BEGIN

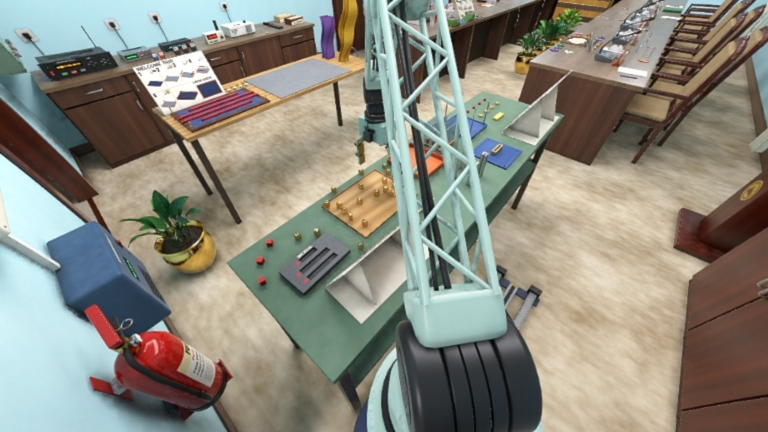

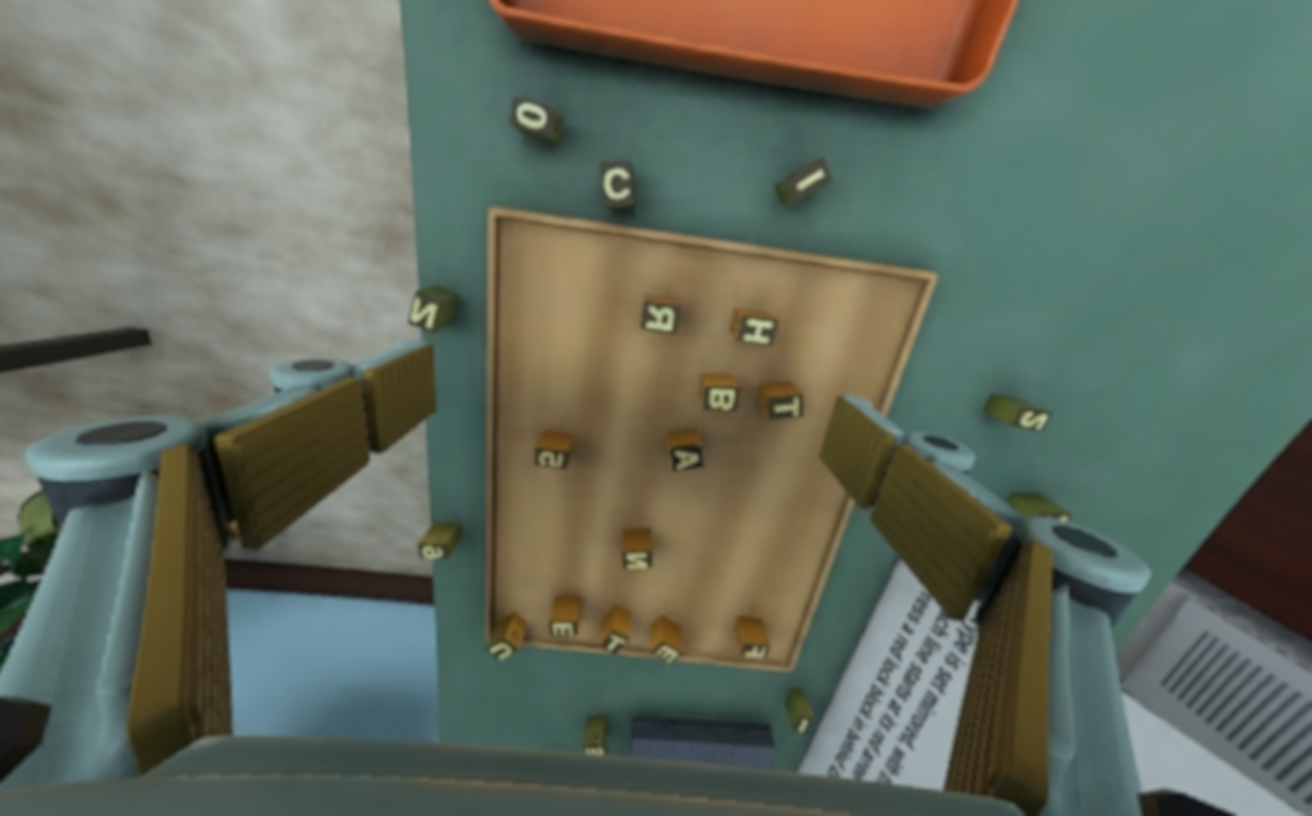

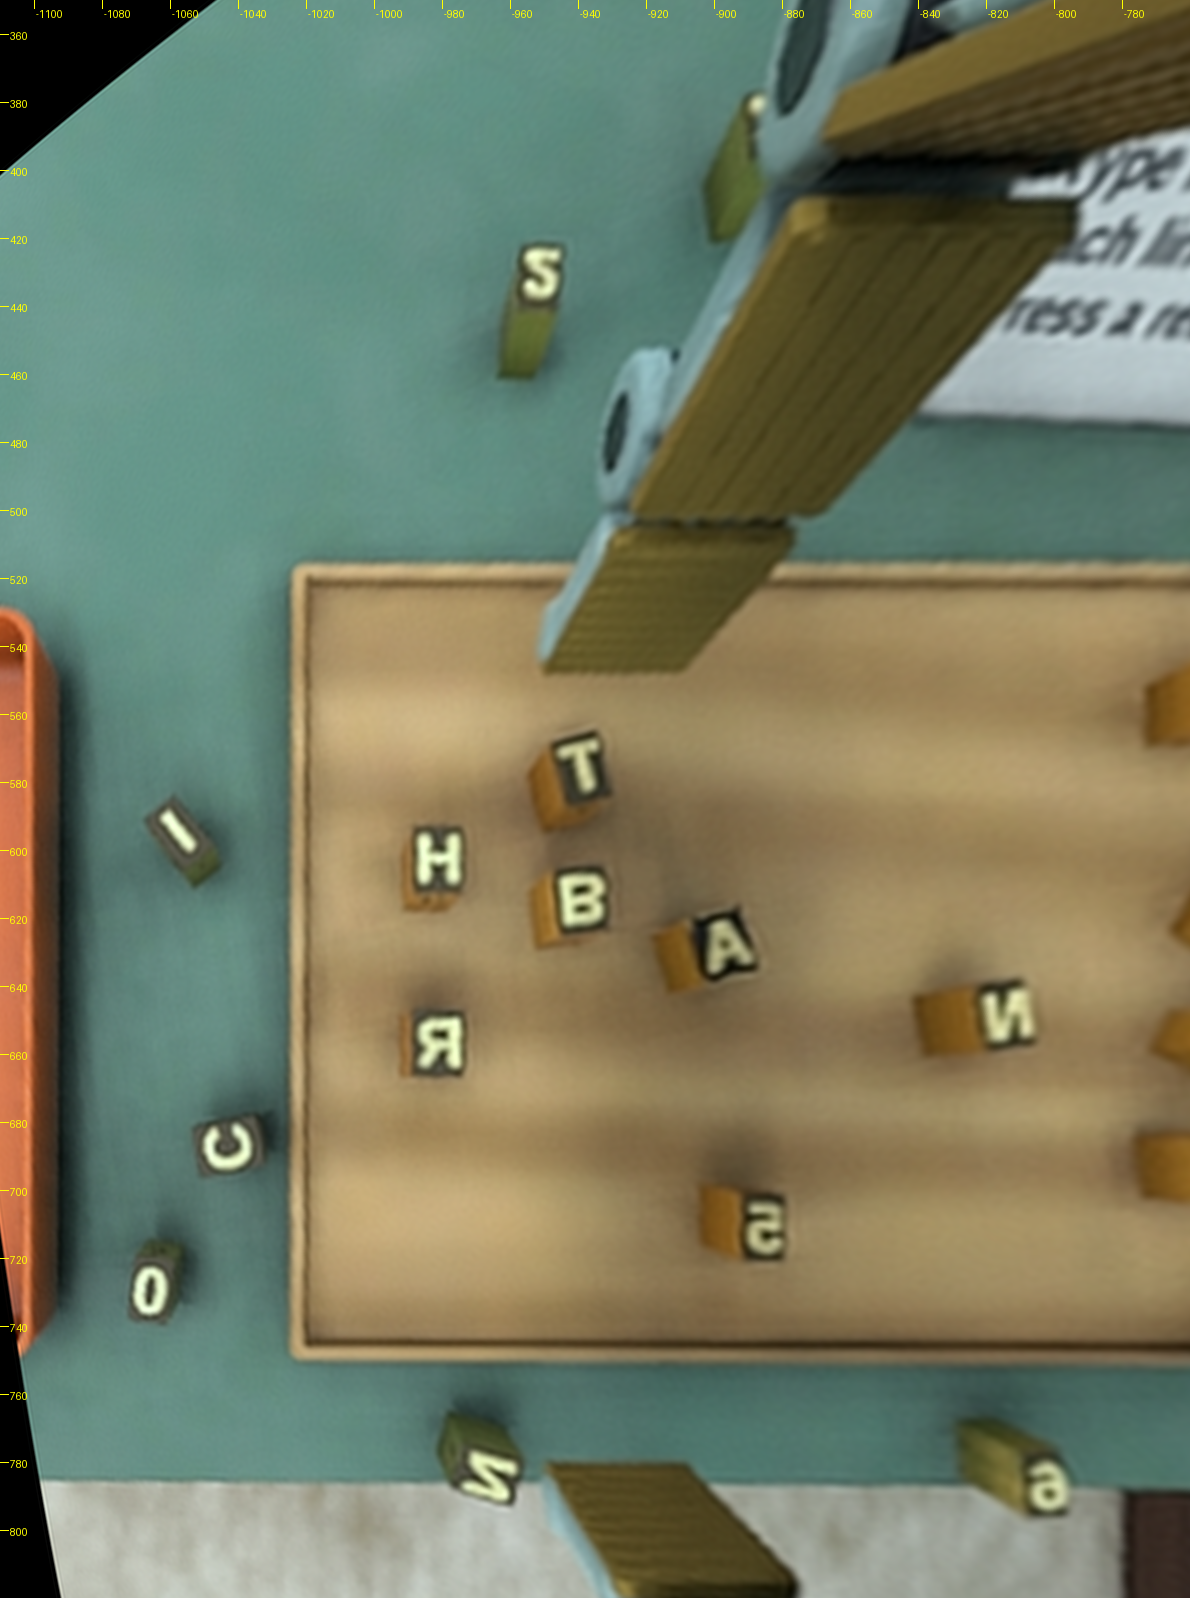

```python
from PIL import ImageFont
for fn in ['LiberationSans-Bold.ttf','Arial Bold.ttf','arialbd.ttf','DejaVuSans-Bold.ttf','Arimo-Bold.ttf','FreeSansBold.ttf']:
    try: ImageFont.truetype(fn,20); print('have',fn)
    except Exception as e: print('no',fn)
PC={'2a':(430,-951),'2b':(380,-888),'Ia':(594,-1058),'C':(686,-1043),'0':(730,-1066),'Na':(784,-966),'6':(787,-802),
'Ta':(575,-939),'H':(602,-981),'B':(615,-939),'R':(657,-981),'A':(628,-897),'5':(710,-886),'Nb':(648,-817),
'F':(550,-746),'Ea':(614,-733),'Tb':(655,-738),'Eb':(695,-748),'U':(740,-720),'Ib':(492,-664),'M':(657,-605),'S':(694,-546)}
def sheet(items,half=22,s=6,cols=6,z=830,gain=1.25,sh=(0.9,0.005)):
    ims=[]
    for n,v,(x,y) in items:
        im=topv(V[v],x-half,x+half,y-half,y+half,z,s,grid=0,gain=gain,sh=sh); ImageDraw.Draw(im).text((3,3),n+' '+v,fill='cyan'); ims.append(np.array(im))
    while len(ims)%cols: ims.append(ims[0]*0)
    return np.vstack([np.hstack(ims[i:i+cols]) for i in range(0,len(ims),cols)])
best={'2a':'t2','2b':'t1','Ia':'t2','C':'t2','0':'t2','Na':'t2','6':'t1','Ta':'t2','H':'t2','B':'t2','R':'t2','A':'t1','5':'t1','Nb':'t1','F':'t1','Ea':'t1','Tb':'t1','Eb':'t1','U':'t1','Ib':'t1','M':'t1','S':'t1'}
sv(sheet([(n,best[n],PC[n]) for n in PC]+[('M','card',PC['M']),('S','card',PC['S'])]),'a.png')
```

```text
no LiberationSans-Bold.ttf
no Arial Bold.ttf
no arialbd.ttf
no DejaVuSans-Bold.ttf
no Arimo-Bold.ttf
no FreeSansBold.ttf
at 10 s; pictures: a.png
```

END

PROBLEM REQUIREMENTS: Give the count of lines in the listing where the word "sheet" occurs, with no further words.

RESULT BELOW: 2